肩頭的溫度轉眼消散,居譽非輕哼一聲,黑了臉。明明阮昧知是由自己家撫養大的,為什么養成後的便宜全讓殷尋問那小子占了,他遲早會從殷尋問手里把阮昧知搶回來,不把飼養壓榨回來他死不瞑目!

阮昧知完全沒注意到居譽非陡然變冷的臉色,撓著頭喃喃:「小尋和他爹說什么呢,怎么還不出來。」

門的另一邊,殷尋問正一臉嚴肅地和他爹討論著一個關乎人生的重大問題……娶媳婦。

殷函子一關好門,殷尋問就趴在床上直接開了口:「父親,上一次你特地來告知我大選道侶之事,是為了試探我與昧知的關系?」

被如此直接地問到頭上,殷函子不有些尷尬,於是解釋道:「我也是擔心你踏上歧路,這才不得已為之。」

「什么歧路?我與昧知在一起不是很正常么。」殷尋問故作無知,有心試探。他雖已猜出自家父親對此事的不滿,但不試探一下他又如何能死心。畢竟,一旦大選開始,阮昧知的計劃便將正式展開,相比於通過重重算計逼著父親接受自己和昧知在一起的事實,殷尋問更希望父親能真心接納這一切。

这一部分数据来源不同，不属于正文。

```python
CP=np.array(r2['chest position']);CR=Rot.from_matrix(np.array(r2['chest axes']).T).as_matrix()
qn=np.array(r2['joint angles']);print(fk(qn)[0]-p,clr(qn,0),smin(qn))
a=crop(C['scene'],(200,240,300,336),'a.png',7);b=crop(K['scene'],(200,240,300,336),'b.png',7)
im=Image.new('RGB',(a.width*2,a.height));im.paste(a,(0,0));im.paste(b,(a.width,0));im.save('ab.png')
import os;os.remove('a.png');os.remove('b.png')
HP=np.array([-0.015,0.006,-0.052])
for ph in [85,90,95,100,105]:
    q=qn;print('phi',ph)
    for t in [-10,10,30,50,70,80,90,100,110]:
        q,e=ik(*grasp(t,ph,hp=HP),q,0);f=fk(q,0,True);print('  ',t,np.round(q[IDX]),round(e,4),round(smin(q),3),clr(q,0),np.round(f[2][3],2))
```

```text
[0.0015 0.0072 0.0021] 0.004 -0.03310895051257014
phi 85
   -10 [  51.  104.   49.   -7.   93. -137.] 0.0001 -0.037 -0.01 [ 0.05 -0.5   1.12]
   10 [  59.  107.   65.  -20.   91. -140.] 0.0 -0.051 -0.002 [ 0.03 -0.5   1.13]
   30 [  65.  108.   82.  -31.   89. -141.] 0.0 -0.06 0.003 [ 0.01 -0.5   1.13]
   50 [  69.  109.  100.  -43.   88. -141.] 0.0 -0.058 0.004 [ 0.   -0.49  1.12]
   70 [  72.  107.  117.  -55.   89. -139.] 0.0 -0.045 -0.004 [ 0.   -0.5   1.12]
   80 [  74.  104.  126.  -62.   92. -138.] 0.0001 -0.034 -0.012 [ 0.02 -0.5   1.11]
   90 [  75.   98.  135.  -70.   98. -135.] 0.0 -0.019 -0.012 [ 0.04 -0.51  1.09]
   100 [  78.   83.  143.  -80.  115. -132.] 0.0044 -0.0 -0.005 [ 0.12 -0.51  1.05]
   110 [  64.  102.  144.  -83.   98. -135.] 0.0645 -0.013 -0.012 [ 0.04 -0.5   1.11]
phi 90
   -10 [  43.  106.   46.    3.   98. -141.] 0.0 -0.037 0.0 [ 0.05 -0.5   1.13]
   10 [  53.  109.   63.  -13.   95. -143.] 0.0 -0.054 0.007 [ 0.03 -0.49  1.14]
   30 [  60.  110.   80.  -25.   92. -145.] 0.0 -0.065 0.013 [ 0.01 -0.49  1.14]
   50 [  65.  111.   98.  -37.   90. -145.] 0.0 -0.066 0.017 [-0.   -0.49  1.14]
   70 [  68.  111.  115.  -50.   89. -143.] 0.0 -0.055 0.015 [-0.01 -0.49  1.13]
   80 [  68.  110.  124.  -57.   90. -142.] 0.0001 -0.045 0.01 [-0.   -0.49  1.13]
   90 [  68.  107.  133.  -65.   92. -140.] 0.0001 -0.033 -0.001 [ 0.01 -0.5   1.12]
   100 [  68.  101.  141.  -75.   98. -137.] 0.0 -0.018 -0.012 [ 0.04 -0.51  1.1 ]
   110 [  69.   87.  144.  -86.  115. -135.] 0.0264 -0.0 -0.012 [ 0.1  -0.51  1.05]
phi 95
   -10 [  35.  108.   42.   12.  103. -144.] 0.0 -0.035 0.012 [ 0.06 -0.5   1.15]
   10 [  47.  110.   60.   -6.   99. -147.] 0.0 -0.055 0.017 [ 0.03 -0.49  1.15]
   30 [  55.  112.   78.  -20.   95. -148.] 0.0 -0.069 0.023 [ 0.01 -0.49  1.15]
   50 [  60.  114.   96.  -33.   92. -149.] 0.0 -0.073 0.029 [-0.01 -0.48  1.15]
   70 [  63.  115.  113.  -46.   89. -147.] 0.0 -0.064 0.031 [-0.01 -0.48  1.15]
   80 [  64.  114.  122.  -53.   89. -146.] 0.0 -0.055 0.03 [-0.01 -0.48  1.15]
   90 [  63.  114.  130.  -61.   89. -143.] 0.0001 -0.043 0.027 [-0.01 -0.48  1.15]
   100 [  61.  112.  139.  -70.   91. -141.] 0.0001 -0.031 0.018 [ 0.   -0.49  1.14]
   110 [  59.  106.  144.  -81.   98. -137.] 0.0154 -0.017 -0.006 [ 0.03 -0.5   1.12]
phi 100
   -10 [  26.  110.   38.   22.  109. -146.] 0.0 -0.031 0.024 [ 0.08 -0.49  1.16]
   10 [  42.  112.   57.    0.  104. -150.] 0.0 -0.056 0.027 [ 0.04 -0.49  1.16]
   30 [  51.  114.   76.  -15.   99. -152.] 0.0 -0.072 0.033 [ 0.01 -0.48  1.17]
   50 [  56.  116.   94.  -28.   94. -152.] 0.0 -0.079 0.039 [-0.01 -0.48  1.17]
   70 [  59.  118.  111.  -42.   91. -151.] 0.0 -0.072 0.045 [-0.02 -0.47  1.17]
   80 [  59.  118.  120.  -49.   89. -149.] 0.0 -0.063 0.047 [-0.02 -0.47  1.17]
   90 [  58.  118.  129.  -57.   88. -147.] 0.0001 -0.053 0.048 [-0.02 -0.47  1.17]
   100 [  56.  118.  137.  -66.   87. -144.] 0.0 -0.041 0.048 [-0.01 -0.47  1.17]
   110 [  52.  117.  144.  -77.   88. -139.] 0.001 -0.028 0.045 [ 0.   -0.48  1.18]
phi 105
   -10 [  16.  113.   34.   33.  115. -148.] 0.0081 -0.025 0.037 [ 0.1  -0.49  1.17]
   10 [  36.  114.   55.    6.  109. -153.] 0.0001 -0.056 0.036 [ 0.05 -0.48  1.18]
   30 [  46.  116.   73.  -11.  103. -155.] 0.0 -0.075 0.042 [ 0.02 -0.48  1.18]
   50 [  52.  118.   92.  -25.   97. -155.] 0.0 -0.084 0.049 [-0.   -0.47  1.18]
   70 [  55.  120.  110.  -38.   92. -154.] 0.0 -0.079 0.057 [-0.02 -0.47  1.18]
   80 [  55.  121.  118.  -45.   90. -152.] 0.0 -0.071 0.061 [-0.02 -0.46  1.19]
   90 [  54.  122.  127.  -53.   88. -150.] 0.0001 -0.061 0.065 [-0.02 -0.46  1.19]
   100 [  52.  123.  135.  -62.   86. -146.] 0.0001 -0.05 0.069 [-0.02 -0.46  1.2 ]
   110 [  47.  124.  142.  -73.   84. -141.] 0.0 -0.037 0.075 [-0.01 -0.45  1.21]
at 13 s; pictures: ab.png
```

「難怪你……哎,是我的疏漏,一直不曾教你這些。」殷函子挪來圓凳坐到床邊,看著自家兒子,無聲地松了一口氣,跟殷尋問明知山有虎偏向虎山行比起來,他自然更寧願殷尋問是無知者無畏。

「這世間,男為陽,女為陰,一男一女在一起,方能陰陽調和,乾坤圓滿。兩個男子在一起,卻是背逆天道,混淆陰陽,為世所不容。」殷函子的話語聲溫和淳厚,言辭間卻是帶著不可質疑的意味。

「但阮昧知是純陰體質,與我的純陽體質正好契合不是么?」殷尋問將頭擱在玉枕上,輕聲辯駁。

殷函子汗噠噠,阮昧知這貨是個奇葩,不管從那種意義上來說都是。此人的特殊性,常常打破世俗約束的普遍性。所以要把一般准則按在這種家伙腦袋上,真心不太容易。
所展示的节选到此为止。